Selasi, along with such writers as Chris Abani, Chimamanda Ngozi Adichie, NoViolet Bulawayo, Teju Cole, Dinaw Mengestu, and Binyavanga Wainaina, belongs to a generation that heralds an African literary renaissance while insisting that new migrations demand new conceptualizations of diaspora. Most of the prominent theories of diaspora over the past two decades have been galvanized by the aspirations and contradictions of the journeys of a W. E. B. Du Bois or a Richard Wright.1 The new visibility of African writers is a welcome antidote to such tendencies.
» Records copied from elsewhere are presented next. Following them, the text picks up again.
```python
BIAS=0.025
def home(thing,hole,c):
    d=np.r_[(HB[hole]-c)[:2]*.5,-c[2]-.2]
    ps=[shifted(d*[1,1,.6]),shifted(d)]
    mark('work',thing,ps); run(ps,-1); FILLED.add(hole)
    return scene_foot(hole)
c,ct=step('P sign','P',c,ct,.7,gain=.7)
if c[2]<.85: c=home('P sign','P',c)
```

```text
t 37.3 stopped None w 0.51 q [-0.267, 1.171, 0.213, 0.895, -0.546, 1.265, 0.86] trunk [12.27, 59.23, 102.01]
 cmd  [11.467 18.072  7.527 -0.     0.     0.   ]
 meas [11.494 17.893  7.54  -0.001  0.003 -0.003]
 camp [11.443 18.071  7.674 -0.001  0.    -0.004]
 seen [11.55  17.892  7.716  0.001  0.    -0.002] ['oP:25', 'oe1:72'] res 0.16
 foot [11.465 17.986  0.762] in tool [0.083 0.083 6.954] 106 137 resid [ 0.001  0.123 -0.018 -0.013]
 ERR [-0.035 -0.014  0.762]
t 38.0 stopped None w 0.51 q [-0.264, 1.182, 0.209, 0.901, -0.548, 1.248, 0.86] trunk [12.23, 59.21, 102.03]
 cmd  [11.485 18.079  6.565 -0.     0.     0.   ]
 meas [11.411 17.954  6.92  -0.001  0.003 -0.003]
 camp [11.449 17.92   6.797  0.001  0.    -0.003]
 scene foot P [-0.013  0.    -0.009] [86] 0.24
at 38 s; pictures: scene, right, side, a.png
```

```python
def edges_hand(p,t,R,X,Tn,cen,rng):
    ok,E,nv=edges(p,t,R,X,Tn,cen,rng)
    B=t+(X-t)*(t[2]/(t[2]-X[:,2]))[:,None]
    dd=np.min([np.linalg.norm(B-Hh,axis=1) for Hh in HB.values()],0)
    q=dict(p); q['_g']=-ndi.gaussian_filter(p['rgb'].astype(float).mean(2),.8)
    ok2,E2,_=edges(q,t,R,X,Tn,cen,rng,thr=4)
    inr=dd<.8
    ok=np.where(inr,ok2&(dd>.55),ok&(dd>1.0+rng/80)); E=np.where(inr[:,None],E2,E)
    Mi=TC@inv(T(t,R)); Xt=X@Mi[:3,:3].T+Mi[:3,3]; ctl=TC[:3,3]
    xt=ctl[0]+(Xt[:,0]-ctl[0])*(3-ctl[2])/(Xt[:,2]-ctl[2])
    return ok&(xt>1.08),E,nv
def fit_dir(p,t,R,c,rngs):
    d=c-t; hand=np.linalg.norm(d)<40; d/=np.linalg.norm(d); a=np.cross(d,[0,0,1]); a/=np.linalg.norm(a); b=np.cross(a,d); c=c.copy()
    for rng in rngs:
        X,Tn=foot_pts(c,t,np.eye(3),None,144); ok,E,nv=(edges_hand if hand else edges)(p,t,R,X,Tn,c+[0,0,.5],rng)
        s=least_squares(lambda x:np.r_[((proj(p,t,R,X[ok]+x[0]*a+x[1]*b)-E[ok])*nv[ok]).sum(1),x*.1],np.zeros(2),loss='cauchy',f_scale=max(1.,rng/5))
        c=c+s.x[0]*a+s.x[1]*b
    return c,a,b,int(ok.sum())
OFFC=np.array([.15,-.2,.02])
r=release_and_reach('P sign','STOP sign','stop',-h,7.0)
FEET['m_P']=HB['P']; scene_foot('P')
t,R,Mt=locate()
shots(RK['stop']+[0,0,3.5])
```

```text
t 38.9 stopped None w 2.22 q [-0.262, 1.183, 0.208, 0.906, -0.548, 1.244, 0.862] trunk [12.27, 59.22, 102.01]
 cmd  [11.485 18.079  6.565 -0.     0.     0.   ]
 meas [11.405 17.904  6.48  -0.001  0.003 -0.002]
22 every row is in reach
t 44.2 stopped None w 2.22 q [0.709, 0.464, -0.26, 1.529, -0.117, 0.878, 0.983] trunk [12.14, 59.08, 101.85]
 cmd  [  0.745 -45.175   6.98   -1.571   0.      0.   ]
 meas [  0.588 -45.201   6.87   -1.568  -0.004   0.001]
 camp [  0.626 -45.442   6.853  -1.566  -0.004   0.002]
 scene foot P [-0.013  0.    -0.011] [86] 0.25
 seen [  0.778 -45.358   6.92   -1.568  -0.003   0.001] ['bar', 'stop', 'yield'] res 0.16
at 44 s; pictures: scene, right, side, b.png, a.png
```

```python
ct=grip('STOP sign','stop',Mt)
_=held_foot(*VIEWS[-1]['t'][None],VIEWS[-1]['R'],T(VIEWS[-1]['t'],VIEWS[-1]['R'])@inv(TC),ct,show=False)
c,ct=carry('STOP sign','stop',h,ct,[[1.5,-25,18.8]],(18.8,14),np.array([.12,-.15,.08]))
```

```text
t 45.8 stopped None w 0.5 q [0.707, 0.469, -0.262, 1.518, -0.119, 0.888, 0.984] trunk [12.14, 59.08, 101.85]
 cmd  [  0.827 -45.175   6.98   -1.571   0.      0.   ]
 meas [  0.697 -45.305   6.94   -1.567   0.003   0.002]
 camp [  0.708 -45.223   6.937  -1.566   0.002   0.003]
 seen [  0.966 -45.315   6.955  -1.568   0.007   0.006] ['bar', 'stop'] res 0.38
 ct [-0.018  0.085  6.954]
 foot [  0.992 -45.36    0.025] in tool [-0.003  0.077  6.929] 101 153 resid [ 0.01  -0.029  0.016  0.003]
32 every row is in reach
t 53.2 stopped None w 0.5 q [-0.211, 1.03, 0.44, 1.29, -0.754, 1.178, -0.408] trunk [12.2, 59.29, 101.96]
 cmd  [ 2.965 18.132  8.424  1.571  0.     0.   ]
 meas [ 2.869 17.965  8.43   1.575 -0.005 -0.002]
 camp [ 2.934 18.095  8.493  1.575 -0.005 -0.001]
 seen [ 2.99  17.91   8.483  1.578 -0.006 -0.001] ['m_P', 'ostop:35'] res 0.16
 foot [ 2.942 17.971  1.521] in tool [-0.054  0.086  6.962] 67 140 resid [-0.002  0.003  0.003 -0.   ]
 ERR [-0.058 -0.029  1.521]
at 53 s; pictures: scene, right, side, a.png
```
Yet to open up the script of diaspora itself, we still need more multifaceted histories and models of what such visibility entails or enables. For Selasi, her blackness must be marked as different from a more visible and normative African American one: "Until I got to high school, my world consisted of white people and Nigerian people. I simply didn't think in terms of white and black. In fact, it wasn't even white people and Nigerian people. It was Nigerian and other" ("From That Stranded" 158–59). Moreover, both her parents were disaffiliated from an African American identity: "My mother doesn't call herself black. My father has spent his entire life as a sort of conscientious objector to American culture" (159).

In moving away from the concerns of previous generations—anticolonial resistance, the clash of tradition and modernity, alienation and exile—the...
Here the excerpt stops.